Figure: The Blind Spectrum Monitoring breakdown reports mean cumulative reward, mean cumulative gain, cost, and run count for each system. This view shows which systems benefit from memory on a task that requires evidence accumulation across noisy scans.

Sales Prediction

Sales Prediction asks the agent to forecast sales across stores and product categories. Each instance gives a limited view, but the task contains shared structure across locations, product groups, and schemas.

Figure: Sales Prediction cycles through store-level panels before asking for a broader forecast. The task rewards systems that preserve store, product, and schema information across instances.

A stateless system has to infer the forecasting setup again for each instance. A stateful system can reuse earlier schema, product-category, location, and growth patterns when it reaches the final forecast.

The per-task report shows whether memory helps on a transfer-heavy forecasting task, rather than only showing where the system ranks across the full benchmark.

Figure: The Sales Prediction breakdown reports mean cumulative reward, mean cumulative gain, cost, and run count for each system. This view shows which systems benefit from memory on a task that rewards schema reuse and transfer across related stores and product groups.
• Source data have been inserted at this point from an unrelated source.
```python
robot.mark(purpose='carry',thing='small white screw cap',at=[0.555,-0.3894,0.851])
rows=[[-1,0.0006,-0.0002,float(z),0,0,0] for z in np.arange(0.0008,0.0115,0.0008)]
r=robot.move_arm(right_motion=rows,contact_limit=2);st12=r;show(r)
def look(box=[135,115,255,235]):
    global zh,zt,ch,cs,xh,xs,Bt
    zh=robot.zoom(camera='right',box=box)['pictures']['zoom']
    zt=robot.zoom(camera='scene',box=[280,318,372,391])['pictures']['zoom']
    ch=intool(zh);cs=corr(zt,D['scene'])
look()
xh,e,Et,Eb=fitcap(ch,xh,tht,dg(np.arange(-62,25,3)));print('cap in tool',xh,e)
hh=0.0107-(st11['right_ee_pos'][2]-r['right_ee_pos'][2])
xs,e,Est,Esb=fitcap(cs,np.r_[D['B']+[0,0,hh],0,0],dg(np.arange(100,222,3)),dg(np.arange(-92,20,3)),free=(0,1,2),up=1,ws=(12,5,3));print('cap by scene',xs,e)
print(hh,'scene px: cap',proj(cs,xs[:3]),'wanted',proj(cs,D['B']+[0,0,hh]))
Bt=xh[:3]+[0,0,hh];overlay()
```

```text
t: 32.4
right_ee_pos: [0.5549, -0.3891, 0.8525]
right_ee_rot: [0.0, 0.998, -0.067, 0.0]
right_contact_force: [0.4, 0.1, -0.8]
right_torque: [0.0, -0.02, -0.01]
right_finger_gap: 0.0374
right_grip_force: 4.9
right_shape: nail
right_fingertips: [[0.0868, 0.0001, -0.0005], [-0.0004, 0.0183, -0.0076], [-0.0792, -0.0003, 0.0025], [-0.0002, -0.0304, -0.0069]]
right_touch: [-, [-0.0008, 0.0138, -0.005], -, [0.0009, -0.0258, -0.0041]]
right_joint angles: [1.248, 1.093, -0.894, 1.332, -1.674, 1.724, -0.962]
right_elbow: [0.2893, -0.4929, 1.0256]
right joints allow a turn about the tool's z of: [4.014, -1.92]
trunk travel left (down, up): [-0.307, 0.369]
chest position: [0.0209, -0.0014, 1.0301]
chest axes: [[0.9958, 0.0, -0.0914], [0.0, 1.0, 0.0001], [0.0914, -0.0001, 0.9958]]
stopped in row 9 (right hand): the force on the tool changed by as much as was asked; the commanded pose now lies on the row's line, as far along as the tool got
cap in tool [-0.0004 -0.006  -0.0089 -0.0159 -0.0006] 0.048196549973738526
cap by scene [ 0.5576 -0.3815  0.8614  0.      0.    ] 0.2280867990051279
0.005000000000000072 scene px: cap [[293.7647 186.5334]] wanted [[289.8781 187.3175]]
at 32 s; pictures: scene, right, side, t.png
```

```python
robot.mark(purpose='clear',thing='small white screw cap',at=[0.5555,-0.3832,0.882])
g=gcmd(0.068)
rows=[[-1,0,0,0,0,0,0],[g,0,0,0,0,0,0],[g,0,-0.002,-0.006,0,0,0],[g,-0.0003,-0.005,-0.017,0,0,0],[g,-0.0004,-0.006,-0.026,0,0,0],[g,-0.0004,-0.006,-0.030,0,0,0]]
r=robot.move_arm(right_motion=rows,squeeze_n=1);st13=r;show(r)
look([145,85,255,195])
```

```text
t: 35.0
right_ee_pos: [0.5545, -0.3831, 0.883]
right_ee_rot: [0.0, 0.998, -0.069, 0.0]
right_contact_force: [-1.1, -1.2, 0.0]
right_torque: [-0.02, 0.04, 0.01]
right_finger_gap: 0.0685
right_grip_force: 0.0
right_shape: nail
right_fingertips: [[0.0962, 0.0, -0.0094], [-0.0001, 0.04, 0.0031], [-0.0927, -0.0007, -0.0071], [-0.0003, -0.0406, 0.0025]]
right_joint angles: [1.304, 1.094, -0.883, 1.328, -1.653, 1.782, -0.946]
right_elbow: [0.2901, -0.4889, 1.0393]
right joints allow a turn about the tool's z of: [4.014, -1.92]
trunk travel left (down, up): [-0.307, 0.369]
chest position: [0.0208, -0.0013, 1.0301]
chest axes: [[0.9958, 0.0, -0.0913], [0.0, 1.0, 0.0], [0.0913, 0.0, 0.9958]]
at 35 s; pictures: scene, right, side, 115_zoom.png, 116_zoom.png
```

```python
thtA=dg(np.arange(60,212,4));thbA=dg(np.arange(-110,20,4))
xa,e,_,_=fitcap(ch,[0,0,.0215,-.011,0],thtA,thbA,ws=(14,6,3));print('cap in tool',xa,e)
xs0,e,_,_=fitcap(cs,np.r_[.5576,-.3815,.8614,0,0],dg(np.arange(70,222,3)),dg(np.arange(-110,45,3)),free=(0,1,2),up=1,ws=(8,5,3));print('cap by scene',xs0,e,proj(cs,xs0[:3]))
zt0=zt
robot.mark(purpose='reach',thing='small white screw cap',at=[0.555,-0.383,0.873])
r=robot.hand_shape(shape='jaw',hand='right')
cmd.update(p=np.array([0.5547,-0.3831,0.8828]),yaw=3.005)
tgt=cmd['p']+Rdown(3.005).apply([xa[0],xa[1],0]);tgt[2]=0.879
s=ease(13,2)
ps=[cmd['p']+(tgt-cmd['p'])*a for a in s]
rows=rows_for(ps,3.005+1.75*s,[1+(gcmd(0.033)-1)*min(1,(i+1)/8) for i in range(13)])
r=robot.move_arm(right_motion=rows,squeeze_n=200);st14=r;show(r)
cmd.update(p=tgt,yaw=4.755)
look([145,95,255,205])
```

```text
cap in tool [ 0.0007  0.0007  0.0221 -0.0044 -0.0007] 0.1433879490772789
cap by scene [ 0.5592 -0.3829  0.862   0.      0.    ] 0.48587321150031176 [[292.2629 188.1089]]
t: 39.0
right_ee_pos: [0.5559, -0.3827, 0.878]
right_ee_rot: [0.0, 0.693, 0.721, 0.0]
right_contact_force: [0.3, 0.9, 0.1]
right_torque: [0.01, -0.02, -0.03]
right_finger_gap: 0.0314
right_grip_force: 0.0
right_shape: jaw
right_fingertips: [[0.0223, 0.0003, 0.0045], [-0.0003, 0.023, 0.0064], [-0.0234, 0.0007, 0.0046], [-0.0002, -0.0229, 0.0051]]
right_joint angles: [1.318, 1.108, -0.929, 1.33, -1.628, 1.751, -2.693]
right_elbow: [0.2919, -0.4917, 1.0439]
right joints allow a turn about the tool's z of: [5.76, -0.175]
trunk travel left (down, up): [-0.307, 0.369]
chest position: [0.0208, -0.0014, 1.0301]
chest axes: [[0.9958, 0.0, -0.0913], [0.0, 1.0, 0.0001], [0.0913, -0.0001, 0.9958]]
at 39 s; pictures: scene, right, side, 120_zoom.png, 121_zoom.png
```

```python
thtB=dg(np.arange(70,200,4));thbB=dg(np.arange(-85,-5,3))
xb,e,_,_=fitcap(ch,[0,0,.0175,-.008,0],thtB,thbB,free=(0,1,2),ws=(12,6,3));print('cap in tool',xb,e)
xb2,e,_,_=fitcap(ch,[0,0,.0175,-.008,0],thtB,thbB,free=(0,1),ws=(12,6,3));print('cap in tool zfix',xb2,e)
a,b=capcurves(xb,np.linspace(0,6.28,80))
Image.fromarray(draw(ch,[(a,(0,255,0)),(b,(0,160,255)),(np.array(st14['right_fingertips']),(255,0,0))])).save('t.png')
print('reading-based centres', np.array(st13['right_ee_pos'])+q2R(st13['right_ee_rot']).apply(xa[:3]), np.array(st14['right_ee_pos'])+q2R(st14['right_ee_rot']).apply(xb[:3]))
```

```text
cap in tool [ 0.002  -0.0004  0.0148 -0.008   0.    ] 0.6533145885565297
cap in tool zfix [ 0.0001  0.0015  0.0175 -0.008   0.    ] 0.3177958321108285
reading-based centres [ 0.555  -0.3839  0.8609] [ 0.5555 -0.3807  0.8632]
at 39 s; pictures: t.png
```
Snorkel and SkyRL are building Continual Learning Bench with expert-validated tasks

Continual Learning Bench is led by UC Berkeley’s SkyRL lab, in collaboration with Snorkel AI and UW–Madison.

The project is led by Parth Asawa (UC Berkeley), with contributors Chris Glaze (Snorkel AI), Gabe Orlanski (UW–Madison), Benji Xu (UC Berkeley), Ramya Ramakrishnan (Snorkel AI), and Asim Biswal (UC Berkeley). Advised by Vincent Sunn Chen (Snorkel AI), Frederic Sala (UW–Madison · Snorkel AI), Matei Zaharia (UC Berkeley), and Joseph E. Gonzalez (UC Berkeley).

The project brings together benchmark infrastructure, task design, continual learning evaluation, and expert validation.

Continual Learning Bench tasks need more than length. They need related instances, realistic structure, and scoring that separates raw task performance from improvement due to prior experience.

Continual Learning Bench 1.0 is a starting point. The next step is more systems, more expert-designed task domains, and deeper error analysis of where agents learn, forget, or carry forward the wrong lesson.

For continual learning, the data layer is the task sequence, the environment, the memory signal, and the feedback loop.